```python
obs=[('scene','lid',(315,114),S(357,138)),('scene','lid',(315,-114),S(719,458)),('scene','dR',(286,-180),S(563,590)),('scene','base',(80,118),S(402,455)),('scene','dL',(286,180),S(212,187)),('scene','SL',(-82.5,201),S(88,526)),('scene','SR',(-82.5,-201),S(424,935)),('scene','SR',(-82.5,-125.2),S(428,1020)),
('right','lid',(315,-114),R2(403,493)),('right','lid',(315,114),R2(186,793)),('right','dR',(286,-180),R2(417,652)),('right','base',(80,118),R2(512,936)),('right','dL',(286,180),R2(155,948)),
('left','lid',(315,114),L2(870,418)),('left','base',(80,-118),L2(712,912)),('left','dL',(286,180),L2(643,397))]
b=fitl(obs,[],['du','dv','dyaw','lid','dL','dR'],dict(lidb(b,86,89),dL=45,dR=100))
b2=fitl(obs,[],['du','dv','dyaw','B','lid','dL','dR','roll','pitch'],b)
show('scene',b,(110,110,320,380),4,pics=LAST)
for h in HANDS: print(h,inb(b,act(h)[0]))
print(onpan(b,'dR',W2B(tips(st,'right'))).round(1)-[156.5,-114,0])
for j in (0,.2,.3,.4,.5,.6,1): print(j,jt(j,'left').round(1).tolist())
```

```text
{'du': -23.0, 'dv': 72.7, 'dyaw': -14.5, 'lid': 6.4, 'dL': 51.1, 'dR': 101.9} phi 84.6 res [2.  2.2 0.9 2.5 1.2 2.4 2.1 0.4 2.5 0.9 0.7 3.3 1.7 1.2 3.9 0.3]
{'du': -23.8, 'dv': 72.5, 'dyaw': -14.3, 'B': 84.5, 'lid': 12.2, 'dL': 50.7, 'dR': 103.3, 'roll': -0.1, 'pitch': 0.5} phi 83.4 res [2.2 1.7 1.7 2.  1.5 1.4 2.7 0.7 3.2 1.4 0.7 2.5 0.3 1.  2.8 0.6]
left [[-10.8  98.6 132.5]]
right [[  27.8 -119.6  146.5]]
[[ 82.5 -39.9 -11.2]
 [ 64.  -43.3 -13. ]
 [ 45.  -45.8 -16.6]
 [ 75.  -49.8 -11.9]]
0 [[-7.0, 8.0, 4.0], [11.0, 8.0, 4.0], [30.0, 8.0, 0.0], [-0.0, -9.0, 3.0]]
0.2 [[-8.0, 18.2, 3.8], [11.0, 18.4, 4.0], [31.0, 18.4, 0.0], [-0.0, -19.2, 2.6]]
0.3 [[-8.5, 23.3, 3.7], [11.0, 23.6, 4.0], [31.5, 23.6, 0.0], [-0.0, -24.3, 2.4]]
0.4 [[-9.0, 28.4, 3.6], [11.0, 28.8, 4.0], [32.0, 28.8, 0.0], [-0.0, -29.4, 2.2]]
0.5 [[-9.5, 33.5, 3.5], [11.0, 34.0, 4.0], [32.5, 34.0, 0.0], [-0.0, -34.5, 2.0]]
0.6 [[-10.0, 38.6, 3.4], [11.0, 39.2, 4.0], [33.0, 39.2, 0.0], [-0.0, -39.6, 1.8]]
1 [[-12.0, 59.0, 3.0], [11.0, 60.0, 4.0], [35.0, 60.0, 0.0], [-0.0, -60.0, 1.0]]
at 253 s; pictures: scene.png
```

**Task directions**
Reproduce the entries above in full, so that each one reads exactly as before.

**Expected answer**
```python
obs=[('scene','lid',(315,114),S(357,138)),('scene','lid',(315,-114),S(719,458)),('scene','dR',(286,-180),S(563,590)),('scene','base',(80,118),S(402,455)),('scene','dL',(286,180),S(212,187)),('scene','SL',(-82.5,201),S(88,526)),('scene','SR',(-82.5,-201),S(424,935)),('scene','SR',(-82.5,-125.2),S(428,1020)),
('right','lid',(315,-114),R2(403,493)),('right','lid',(315,114),R2(186,793)),('right','dR',(286,-180),R2(417,652)),('right','base',(80,118),R2(512,936)),('right','dL',(286,180),R2(155,948)),
('left','lid',(315,114),L2(870,418)),('left','base',(80,-118),L2(712,912)),('left','dL',(286,180),L2(643,397))]
b=fitl(obs,[],['du','dv','dyaw','lid','dL','dR'],dict(lidb(b,86,89),dL=45,dR=100))
b2=fitl(obs,[],['du','dv','dyaw','B','lid','dL','dR','roll','pitch'],b)
show('scene',b,(110,110,320,380),4,pics=LAST)
for h in HANDS: print(h,inb(b,act(h)[0]))
print(onpan(b,'dR',W2B(tips(st,'right'))).round(1)-[156.5,-114,0])
for j in (0,.2,.3,.4,.5,.6,1): print(j,jt(j,'left').round(1).tolist())
```

```text
{'du': -23.0, 'dv': 72.7, 'dyaw': -14.5, 'lid': 6.4, 'dL': 51.1, 'dR': 101.9} phi 84.6 res [2.  2.2 0.9 2.5 1.2 2.4 2.1 0.4 2.5 0.9 0.7 3.3 1.7 1.2 3.9 0.3]
{'du': -23.8, 'dv': 72.5, 'dyaw': -14.3, 'B': 84.5, 'lid': 12.2, 'dL': 50.7, 'dR': 103.3, 'roll': -0.1, 'pitch': 0.5} phi 83.4 res [2.2 1.7 1.7 2.  1.5 1.4 2.7 0.7 3.2 1.4 0.7 2.5 0.3 1.  2.8 0.6]
left [[-10.8  98.6 132.5]]
right [[  27.8 -119.6  146.5]]
[[ 82.5 -39.9 -11.2]
 [ 64.  -43.3 -13. ]
 [ 45.  -45.8 -16.6]
 [ 75.  -49.8 -11.9]]
0 [[-7.0, 8.0, 4.0], [11.0, 8.0, 4.0], [30.0, 8.0, 0.0], [-0.0, -9.0, 3.0]]
0.2 [[-8.0, 18.2, 3.8], [11.0, 18.4, 4.0], [31.0, 18.4, 0.0], [-0.0, -19.2, 2.6]]
0.3 [[-8.5, 23.3, 3.7], [11.0, 23.6, 4.0], [31.5, 23.6, 0.0], [-0.0, -24.3, 2.4]]
0.4 [[-9.0, 28.4, 3.6], [11.0, 28.8, 4.0], [32.0, 28.8, 0.0], [-0.0, -29.4, 2.2]]
0.5 [[-9.5, 33.5, 3.5], [11.0, 34.0, 4.0], [32.5, 34.0, 0.0], [-0.0, -34.5, 2.0]]
0.6 [[-10.0, 38.6, 3.4], [11.0, 39.2, 4.0], [33.0, 39.2, 0.0], [-0.0, -39.6, 1.8]]
1 [[-12.0, 59.0, 3.0], [11.0, 60.0, 4.0], [35.0, 60.0, 0.0], [-0.0, -60.0, 1.0]]
at 253 s; pictures: scene.png
```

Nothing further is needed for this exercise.